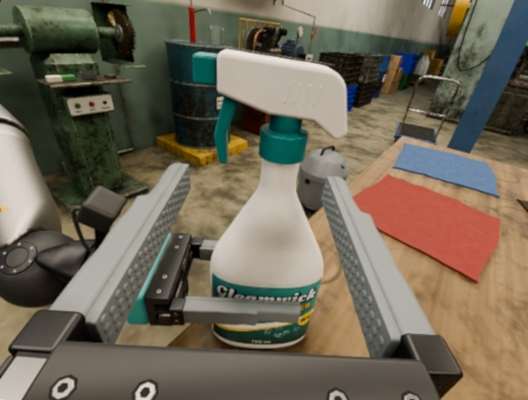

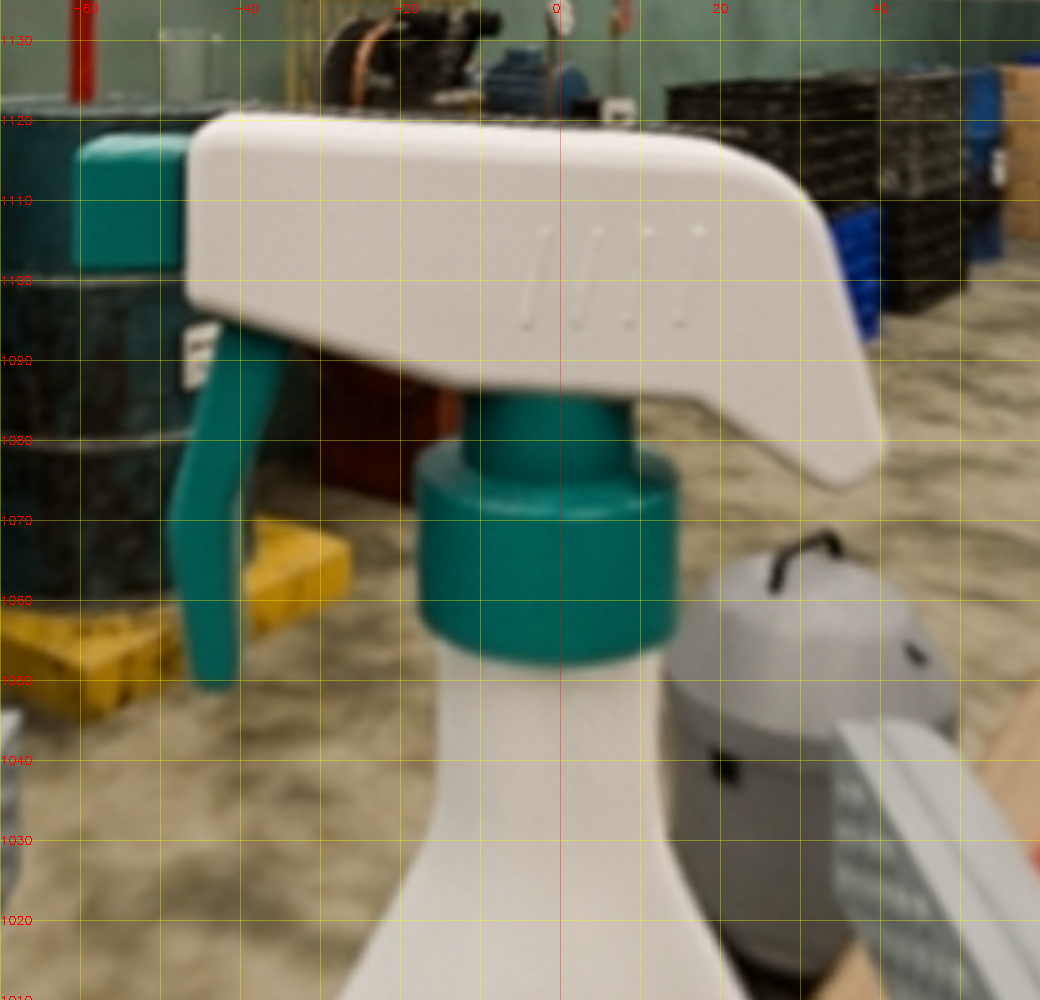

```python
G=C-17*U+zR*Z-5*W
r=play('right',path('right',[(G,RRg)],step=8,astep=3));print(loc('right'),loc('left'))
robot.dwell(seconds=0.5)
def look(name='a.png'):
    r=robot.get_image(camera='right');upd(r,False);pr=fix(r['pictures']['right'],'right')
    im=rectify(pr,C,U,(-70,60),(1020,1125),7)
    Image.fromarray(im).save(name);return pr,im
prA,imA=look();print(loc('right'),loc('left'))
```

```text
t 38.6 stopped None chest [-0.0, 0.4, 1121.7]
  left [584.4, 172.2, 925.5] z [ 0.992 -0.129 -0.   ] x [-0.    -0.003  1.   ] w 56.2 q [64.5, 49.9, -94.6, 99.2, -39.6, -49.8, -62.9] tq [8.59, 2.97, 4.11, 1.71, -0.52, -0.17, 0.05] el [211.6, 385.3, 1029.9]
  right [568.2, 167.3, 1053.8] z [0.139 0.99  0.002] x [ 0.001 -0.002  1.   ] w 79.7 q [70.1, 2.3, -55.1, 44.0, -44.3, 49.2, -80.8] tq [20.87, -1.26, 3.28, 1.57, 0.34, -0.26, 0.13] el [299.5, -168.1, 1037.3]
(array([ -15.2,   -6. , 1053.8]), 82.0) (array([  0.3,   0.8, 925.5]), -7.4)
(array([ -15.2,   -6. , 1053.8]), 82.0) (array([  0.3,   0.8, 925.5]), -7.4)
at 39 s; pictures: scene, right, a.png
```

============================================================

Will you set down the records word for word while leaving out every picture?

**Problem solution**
```python
G=C-17*U+zR*Z-5*W
r=play('right',path('right',[(G,RRg)],step=8,astep=3));print(loc('right'),loc('left'))
robot.dwell(seconds=0.5)
def look(name='a.png'):
    r=robot.get_image(camera='right');upd(r,False);pr=fix(r['pictures']['right'],'right')
    im=rectify(pr,C,U,(-70,60),(1020,1125),7)
    Image.fromarray(im).save(name);return pr,im
prA,imA=look();print(loc('right'),loc('left'))
```

```text
t 38.6 stopped None chest [-0.0, 0.4, 1121.7]
  left [584.4, 172.2, 925.5] z [ 0.992 -0.129 -0.   ] x [-0.    -0.003  1.   ] w 56.2 q [64.5, 49.9, -94.6, 99.2, -39.6, -49.8, -62.9] tq [8.59, 2.97, 4.11, 1.71, -0.52, -0.17, 0.05] el [211.6, 385.3, 1029.9]
  right [568.2, 167.3, 1053.8] z [0.139 0.99  0.002] x [ 0.001 -0.002  1.   ] w 79.7 q [70.1, 2.3, -55.1, 44.0, -44.3, 49.2, -80.8] tq [20.87, -1.26, 3.28, 1.57, 0.34, -0.26, 0.13] el [299.5, -168.1, 1037.3]
(array([ -15.2,   -6. , 1053.8]), 82.0) (array([  0.3,   0.8, 925.5]), -7.4)
(array([ -15.2,   -6. , 1053.8]), 82.0) (array([  0.3,   0.8, 925.5]), -7.4)
at 39 s; pictures: scene, right, a.png
```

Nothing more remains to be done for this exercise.